One of the best statistical analysis packages around* is GenStat from VSN International (VSNi). It also has the most comprehensive data source support I have seen. Added to that is the company's enlightened approach to growing their market, with free products available to both developing world users (GenStat Discovery) and education (GenStat for Teaching).
Developing world analysis is a particular hobbyhorse of mine, so the Discovery edition raises thoughts about how this important provision of a (Windows) software package will coëxist with the UN's promotion of open, nonproprietary (particularly Linux based) systems in that arena. Education is another of topic on which I frequently bore people to tears, and there are increasing numbers of Linux equipped personal machines appearing in that market. Then again. we have the substantial minority of users (particularly, but not exclusively, in the arts) who swear by their Apple Macs. Me, I don't use a Mac but I approve of plurality – and, besides, Mac OS is UNIX compliant.

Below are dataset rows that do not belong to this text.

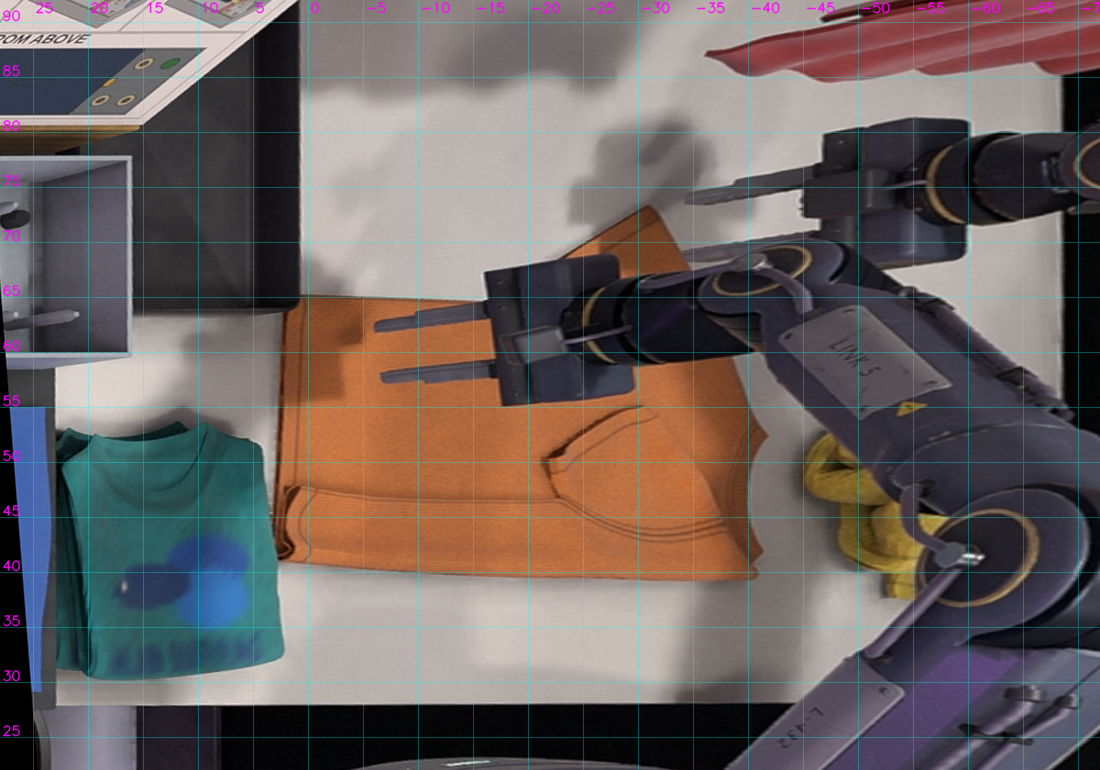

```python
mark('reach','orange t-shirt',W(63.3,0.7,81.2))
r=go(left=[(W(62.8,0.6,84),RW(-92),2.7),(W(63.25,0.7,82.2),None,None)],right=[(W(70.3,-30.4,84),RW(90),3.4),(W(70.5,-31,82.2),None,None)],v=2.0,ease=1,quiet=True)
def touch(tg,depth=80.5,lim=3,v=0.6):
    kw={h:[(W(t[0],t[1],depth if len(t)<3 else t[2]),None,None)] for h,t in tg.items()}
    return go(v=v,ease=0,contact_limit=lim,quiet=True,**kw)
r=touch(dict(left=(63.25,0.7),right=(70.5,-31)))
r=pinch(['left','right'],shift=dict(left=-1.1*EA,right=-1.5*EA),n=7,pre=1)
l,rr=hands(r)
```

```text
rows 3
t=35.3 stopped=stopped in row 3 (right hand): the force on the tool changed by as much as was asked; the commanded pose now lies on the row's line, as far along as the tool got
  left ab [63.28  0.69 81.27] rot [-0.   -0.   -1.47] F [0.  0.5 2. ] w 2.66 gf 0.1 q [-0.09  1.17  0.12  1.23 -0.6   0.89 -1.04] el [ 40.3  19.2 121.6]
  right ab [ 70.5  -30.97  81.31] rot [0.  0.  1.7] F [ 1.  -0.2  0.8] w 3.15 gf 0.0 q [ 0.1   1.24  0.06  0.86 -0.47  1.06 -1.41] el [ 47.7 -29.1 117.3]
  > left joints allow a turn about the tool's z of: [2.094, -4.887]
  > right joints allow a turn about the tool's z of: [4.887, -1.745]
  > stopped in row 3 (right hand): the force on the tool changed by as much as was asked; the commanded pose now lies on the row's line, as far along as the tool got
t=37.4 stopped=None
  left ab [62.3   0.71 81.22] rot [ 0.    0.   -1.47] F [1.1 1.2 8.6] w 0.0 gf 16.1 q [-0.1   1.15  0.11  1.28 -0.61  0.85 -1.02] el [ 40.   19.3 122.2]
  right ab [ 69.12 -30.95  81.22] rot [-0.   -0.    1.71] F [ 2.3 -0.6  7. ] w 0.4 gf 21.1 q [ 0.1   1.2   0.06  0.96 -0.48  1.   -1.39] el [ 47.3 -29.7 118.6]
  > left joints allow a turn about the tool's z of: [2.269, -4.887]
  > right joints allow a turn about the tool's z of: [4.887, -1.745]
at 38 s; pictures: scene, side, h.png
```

Rumour has it that use of GenStat on Linux platforms is in the pipeline. In the meantime, according to another rumour , a PhD student is successfully running GenStat Discovery on a Leopard Mac using CrossOver Mac. Although there is no official confirmation, a little bird close to the heart of VSNi tells me that both rumours are true.

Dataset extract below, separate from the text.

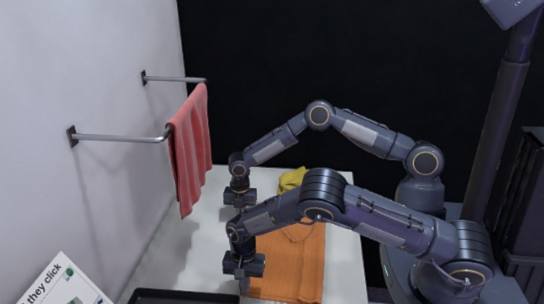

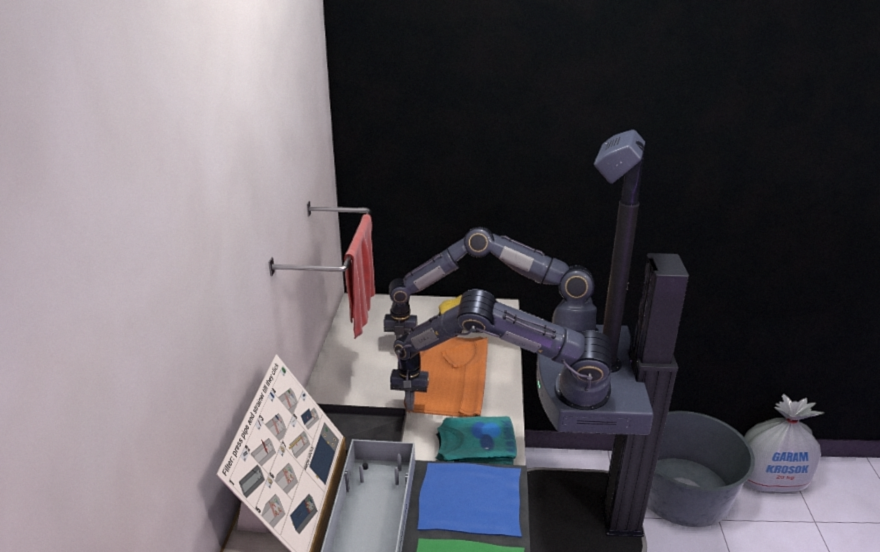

Nearly four years back, a colleague (more determined and technally savvy than I) got GenStat Discovery running for me on a Linux machine using the WINE compatibility layer, which was good news but not as simple to repeat as I might have wished. CodeWeavers, writers of CrossOver Mac (and its sibling CrossOver Linux) have based their product in the WINE project, but a lot of work has been done in the past four years: while I haven't witnessed GenStat running on crossover, I can vouch for a smooth and effortless experience with a couple of other Windows application products. Like WINE, CrossOver is not an emulator but an open source Windows API implementation running your application under your chosen OS.

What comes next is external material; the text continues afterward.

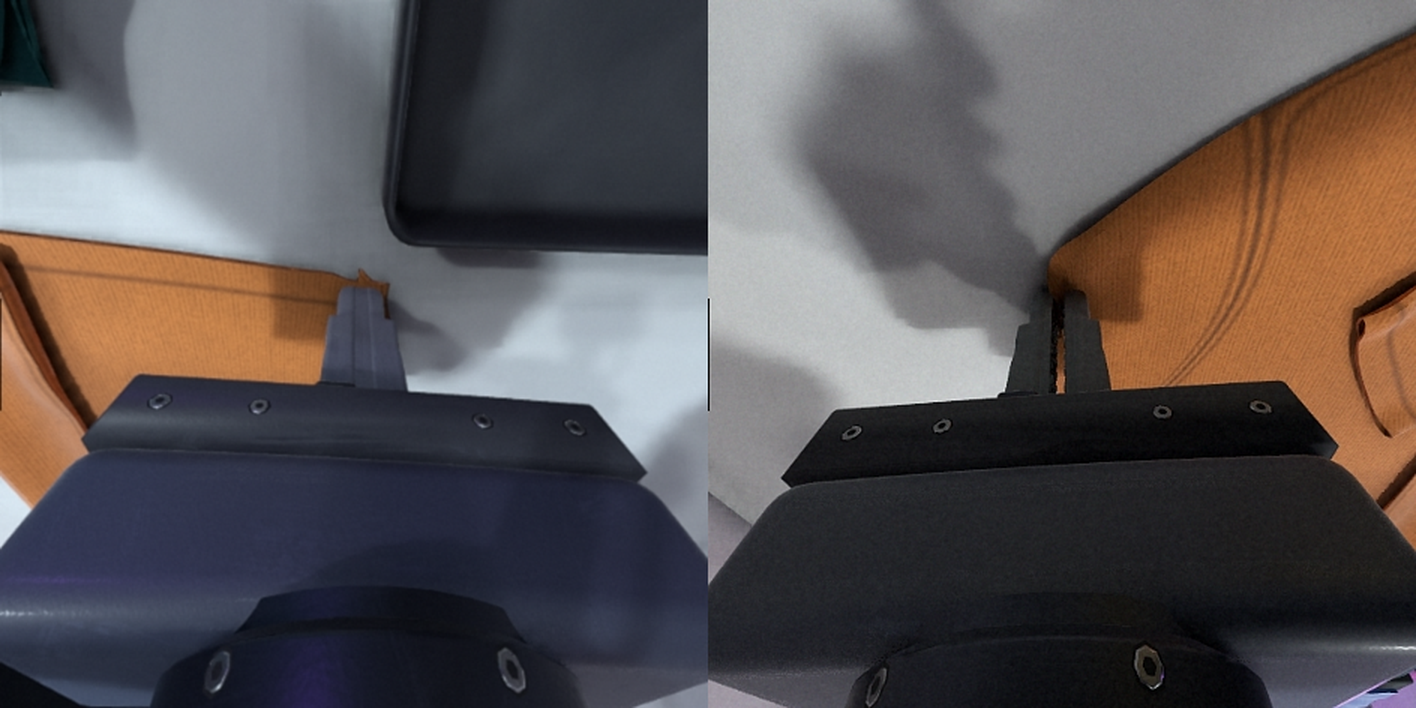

So, the best of all possible words would seem to be within reach: Discovery and Teaching versions of GenStat available to the user bases which can most benefit from them – on whichever platform they find most appropriate.
*I notice that somebody has described it as "One of the industry's most serious packages" ... on closer examination, that someone was me. By way of a disclaimer, I have no vested interest in VSNi or Genstat (in fact,for historical reasons, my own data analysis is usually done in another product entirely). I say that GenStat is superb simply because, objectively, it just is.